The album opens in pretty damn fine style with ‘Imposing Sun’, Joana Brito’s siren vocals soaring though the fog of fuzzy guitars and thundering rhythms with a clarity and power that would rival a young Grace Slick; indeed, the whole sound of the band is clearly in debt to the early years of that psychedelic legend’s time with Jefferson Airplane, and it is all too easy to imagine the band clad in beads and kaftans as they rocked out to the background of a liquid light show. This style is firmly cemented in follow up ‘Outlaws’, the initial frantic rock beats slowing down mid song into a mellowed out acid jazz jam, but managing to avoid the full on Grateful Dead overlong improvisation, and instead maintaining a coherent structure. All things hippy are explored in ’56th Floor’ with a tribal cum tabla like percussion leading from the start, the twin guitars ranging from the rocky to a sitar like plucking, and vocals that go from the insistent to mellow, in a journey that distils the years of the “Haight is Love” scene into a four and a half minute track that has the hooks and immediacy to reach far beyond a small niche scene and in an ideal world, into general circulation.

This surprising accessibility is even more apparent on ‘Starlight’, a number that back in the day would have been as equally at home in a smoke filled blues-jazz club as it would in an underground happening; hell, if it had been offered as a package to the likes of Amy Winehouse to deliver a few years ago I’ve little doubt it would have been racking up the sales in the pop charts. Worry not though, as things quickly return to a full on tie-dyed psyche rock out with ‘Symphony of the Ironic Sympathy’; deliver this number at the ever growing Freak Valley Festival, and the crowd would lap up every distorted note with as much concentration as the hovering clouds of THC would allow.
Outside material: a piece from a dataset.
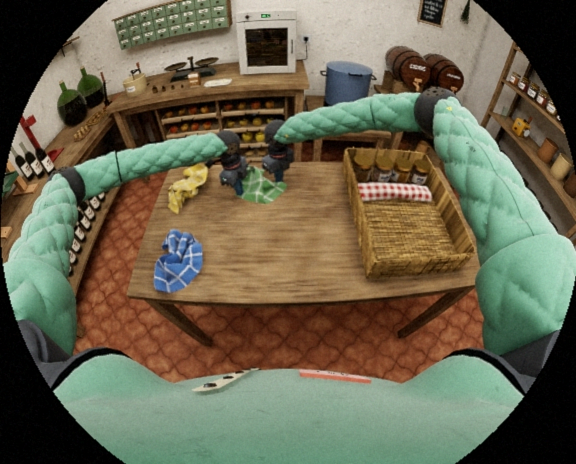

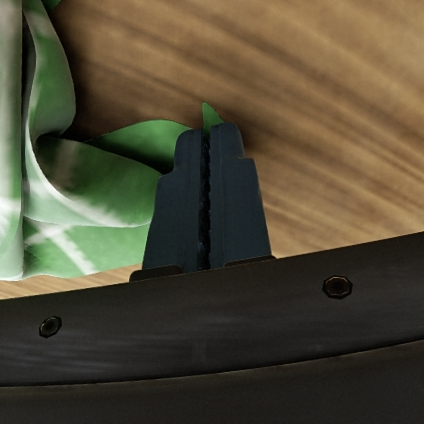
If the same live set followed with the next track on the album, the crawling ‘Soul Keeper’, then the band’s return invitation would be ensured; every element of the song comes together to reflect that time of musical development back in the sixties where fusing disparate parts of rock, blues, jazz, emerging electric instrument technology and a willing to experiment in new and less rigid sounds lead to a whole new movement, and one that is kept alive today by a host of bands such as Kadavar and Blues Pills who want to recreate that vibrancy.
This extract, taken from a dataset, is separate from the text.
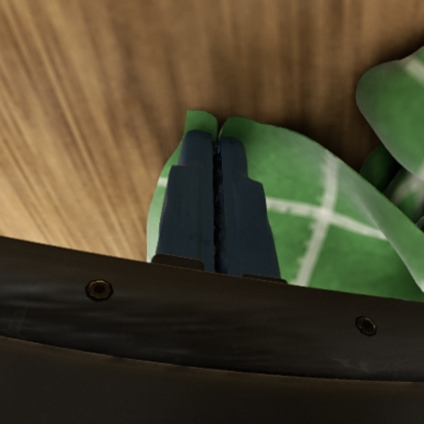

The Black Wizards are a band that has clearly honed their skills listening to a welter of classic acts, and adding to it their own undeniable musicianship and enthusiasm, melding it all together to produce one the most mellow albums I’ve heard all year, but with enough hard rock offerings to have an audience shake itself awake and move to music as opposed to just sinking back and letting the gentle waves of ‘Reflections’ wash over them.